Respondent contacted appellants on April 4, 1970, and again on April 7, 1970, regarding the sale of the property. On April 7, 1970, Nollner, in a conversation with respondent, indicated that he was considering taking the property completely off the market. On that same date Nollner made application to change the zoning on the property to accommodate an overnight campground. Such zoning had been an integral factor in both of the written offers made by respondent on behalf of Chidress. Respondent indicated that he may have had some contact with appellants and Childress concerning the property after April 7, 1970, but his testimony is very vague and indefinite. The 60-day grace period expired on May 5, 1970.

After July 1, 1970, Childress directly contacted appellants concerning the possibility of a three-way trade involving the Hitchin' Post, the Childress residence and the residence of Lester and Elizableth Simmons. Prior to that time the negotiations had become stagnant because appellants could not use and did not want the Childress two-story home which Childress needed to dispose of so he could move to the Hitchin' Post an escrow was opened on July 16, 1970, and the entire three-way transaction was concluded on July 31, 1970.

Upon learning of the transaction, respondent made a demand for a commission which was rejected by appellants, and suit was brought. After a trial before the court, without a jury, respondent was awarded a judgment in the amount of $9,756, from which this appeal is taken.

Appellants contend that the trial court erred as a matter of law in its interpretation of the listing agreement, as well as in its conclusion that respondent was the procuring cause, and that appellants acted in bad faith in consummating the sale with Childress.

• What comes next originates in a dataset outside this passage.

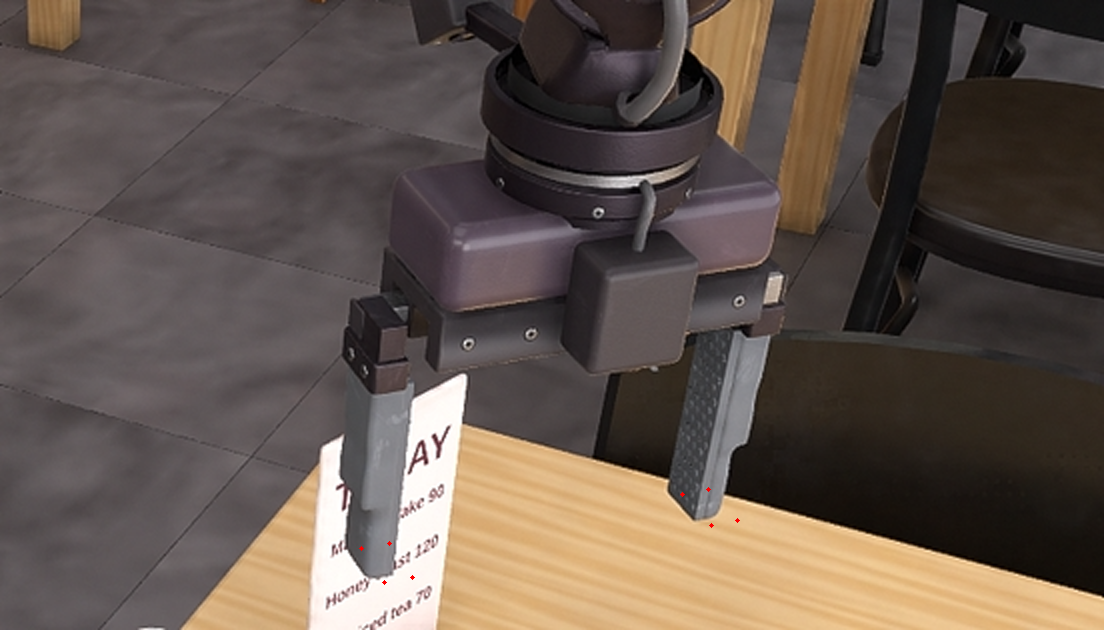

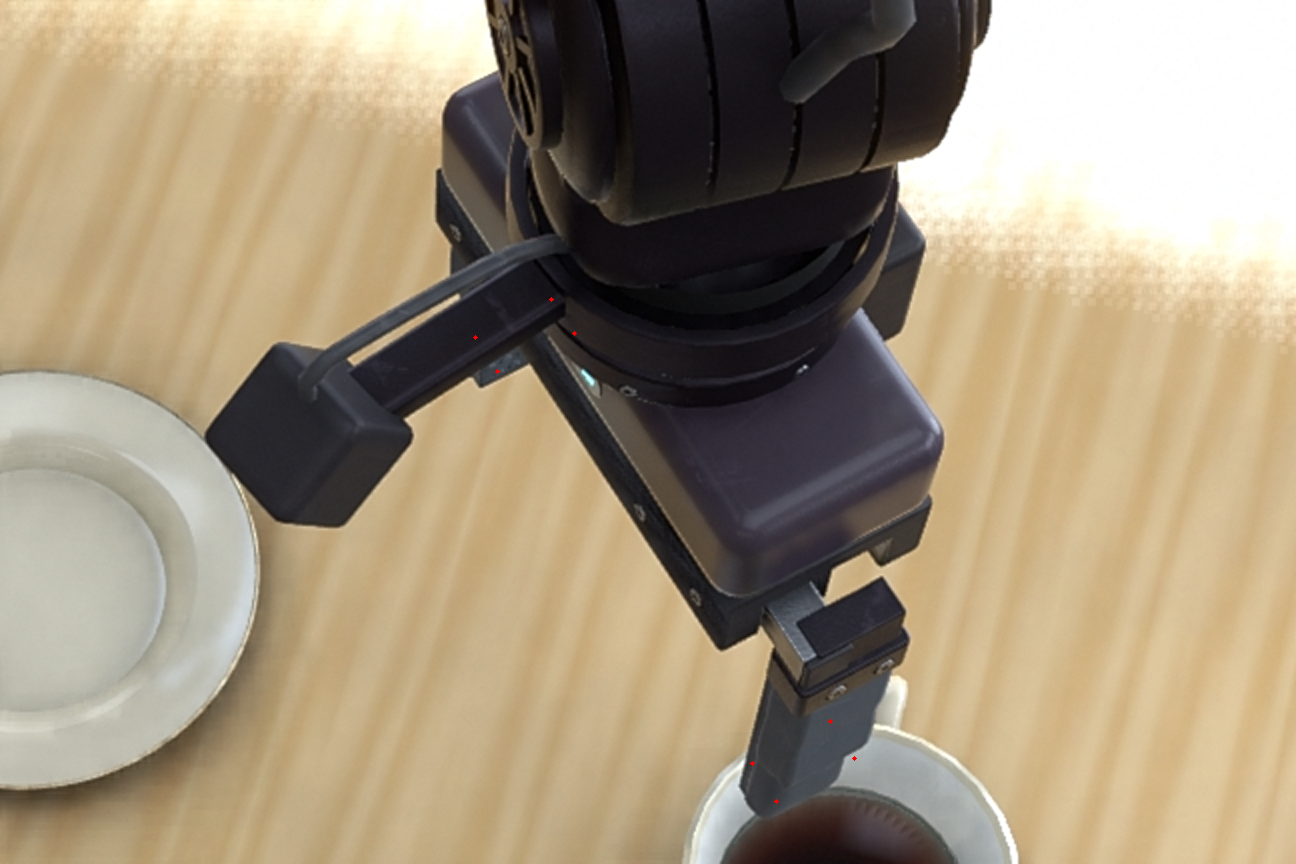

The trial court seems to base its finding of appellants' bad faith upon the fact that Nollner (1) had listed the property for sale for $200,000 with other brokers; (2) had applied to have the zoning of the property changed from H--2 (highway frontage) and R-E (residence estates) to T-C (mobile home park); and (3) had told respondent that, 'I'm seriously considering taking the property off the market altogether.'

The threat of Nollner 'to take the property off the market altogether,' or words to that effect, upon which the trial court finds 'bad faith,' was meaningless to this transaction. Such a statement, made on April 7, 1970, could not possible have prejudiced respondent and amounted to bad faith against him, because during the grace period respondent had a continuing right, regardless of appellants' actions or intentions, to sell the property upon the terms of the original agreement to anyone to whom he had shown the property during the original six (6) months. On the other hand, since respondent had no right during the grace period to show the property to or negotiate with new prospects, he therefore had no interest or right in having the property remain on the market. The fact that appellants listed the 'Hitchin' Post Motel' property with another broker on February 16, 1970, at a price of $200,000 was not significant and certainly not prejudicial to respondent. He did not have an exclusive listing, and the higher price could have only enhanced his chances to sell it for $175,000, and upon the terms of his listing agreement. The listings on June 7, 1970 and July 1, 1970 at a price of $200,000 were executed at a time well beyond respondent's grace period and could not be considered prejudicial to him. Appellants' proceeding to obtain a change of zoning to the classification of 'mobile home park' during the grace period could do nothing but improve respondent's chances to procure a sale with Childress or anyone else with whom he might have acquainted the property during the original six months. It did nothing to...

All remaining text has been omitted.